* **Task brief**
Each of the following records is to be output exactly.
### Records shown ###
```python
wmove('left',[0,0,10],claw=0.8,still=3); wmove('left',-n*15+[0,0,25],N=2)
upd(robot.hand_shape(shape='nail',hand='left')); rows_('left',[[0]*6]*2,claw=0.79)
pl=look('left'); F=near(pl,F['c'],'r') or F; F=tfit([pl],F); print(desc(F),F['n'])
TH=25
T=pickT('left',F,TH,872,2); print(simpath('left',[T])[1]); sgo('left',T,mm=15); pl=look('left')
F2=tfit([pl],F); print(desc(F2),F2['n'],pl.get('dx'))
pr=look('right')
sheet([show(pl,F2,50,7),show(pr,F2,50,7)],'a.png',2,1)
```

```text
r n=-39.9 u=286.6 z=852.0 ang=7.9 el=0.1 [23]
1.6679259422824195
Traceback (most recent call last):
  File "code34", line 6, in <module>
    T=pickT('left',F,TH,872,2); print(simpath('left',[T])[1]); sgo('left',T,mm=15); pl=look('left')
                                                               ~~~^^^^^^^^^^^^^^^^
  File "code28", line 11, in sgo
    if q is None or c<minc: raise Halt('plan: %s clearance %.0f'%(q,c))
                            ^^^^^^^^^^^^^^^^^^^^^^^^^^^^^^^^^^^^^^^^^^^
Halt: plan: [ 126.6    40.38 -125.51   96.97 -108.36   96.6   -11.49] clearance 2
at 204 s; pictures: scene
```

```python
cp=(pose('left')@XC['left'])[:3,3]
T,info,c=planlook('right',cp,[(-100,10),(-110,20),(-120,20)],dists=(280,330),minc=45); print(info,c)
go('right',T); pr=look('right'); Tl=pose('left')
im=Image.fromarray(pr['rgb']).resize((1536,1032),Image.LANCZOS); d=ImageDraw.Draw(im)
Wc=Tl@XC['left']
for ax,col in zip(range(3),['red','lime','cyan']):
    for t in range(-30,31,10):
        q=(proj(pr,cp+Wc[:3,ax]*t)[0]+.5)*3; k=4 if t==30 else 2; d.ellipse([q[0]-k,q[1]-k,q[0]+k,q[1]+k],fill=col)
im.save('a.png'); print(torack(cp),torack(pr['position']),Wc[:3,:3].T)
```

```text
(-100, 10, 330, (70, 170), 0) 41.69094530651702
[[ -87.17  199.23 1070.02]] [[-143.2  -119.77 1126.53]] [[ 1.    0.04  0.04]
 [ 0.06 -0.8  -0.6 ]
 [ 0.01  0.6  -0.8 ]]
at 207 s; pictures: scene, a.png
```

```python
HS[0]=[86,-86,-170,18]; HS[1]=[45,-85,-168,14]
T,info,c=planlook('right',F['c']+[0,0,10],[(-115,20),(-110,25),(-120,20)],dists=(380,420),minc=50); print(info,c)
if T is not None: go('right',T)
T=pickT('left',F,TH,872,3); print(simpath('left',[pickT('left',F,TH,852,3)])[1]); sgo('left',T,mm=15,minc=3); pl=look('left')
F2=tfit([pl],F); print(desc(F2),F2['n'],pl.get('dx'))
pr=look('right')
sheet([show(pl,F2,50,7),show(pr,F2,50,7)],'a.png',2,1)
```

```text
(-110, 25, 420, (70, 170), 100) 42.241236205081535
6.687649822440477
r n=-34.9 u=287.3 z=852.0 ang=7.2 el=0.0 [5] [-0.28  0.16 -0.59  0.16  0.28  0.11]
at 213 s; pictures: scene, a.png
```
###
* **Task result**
```python
wmove('left',[0,0,10],claw=0.8,still=3); wmove('left',-n*15+[0,0,25],N=2)
upd(robot.hand_shape(shape='nail',hand='left')); rows_('left',[[0]*6]*2,claw=0.79)
pl=look('left'); F=near(pl,F['c'],'r') or F; F=tfit([pl],F); print(desc(F),F['n'])
TH=25
T=pickT('left',F,TH,872,2); print(simpath('left',[T])[1]); sgo('left',T,mm=15); pl=look('left')
F2=tfit([pl],F); print(desc(F2),F2['n'],pl.get('dx'))
pr=look('right')
sheet([show(pl,F2,50,7),show(pr,F2,50,7)],'a.png',2,1)
```

```text
r n=-39.9 u=286.6 z=852.0 ang=7.9 el=0.1 [23]
1.6679259422824195
Traceback (most recent call last):
  File "code34", line 6, in <module>
    T=pickT('left',F,TH,872,2); print(simpath('left',[T])[1]); sgo('left',T,mm=15); pl=look('left')
                                                               ~~~^^^^^^^^^^^^^^^^
  File "code28", line 11, in sgo
    if q is None or c<minc: raise Halt('plan: %s clearance %.0f'%(q,c))
                            ^^^^^^^^^^^^^^^^^^^^^^^^^^^^^^^^^^^^^^^^^^^
Halt: plan: [ 126.6    40.38 -125.51   96.97 -108.36   96.6   -11.49] clearance 2
at 204 s; pictures: scene
```

```python
cp=(pose('left')@XC['left'])[:3,3]
T,info,c=planlook('right',cp,[(-100,10),(-110,20),(-120,20)],dists=(280,330),minc=45); print(info,c)
go('right',T); pr=look('right'); Tl=pose('left')
im=Image.fromarray(pr['rgb']).resize((1536,1032),Image.LANCZOS); d=ImageDraw.Draw(im)
Wc=Tl@XC['left']
for ax,col in zip(range(3),['red','lime','cyan']):
    for t in range(-30,31,10):
        q=(proj(pr,cp+Wc[:3,ax]*t)[0]+.5)*3; k=4 if t==30 else 2; d.ellipse([q[0]-k,q[1]-k,q[0]+k,q[1]+k],fill=col)
im.save('a.png'); print(torack(cp),torack(pr['position']),Wc[:3,:3].T)
```

```text
(-100, 10, 330, (70, 170), 0) 41.69094530651702
[[ -87.17  199.23 1070.02]] [[-143.2  -119.77 1126.53]] [[ 1.    0.04  0.04]
 [ 0.06 -0.8  -0.6 ]
 [ 0.01  0.6  -0.8 ]]
at 207 s; pictures: scene, a.png
```

```python
HS[0]=[86,-86,-170,18]; HS[1]=[45,-85,-168,14]
T,info,c=planlook('right',F['c']+[0,0,10],[(-115,20),(-110,25),(-120,20)],dists=(380,420),minc=50); print(info,c)
if T is not None: go('right',T)
T=pickT('left',F,TH,872,3); print(simpath('left',[pickT('left',F,TH,852,3)])[1]); sgo('left',T,mm=15,minc=3); pl=look('left')
F2=tfit([pl],F); print(desc(F2),F2['n'],pl.get('dx'))
pr=look('right')
sheet([show(pl,F2,50,7),show(pr,F2,50,7)],'a.png',2,1)
```

```text
(-110, 25, 420, (70, 170), 100) 42.241236205081535
6.687649822440477
r n=-34.9 u=287.3 z=852.0 ang=7.2 el=0.0 [5] [-0.28  0.16 -0.59  0.16  0.28  0.11]
at 213 s; pictures: scene, a.png
```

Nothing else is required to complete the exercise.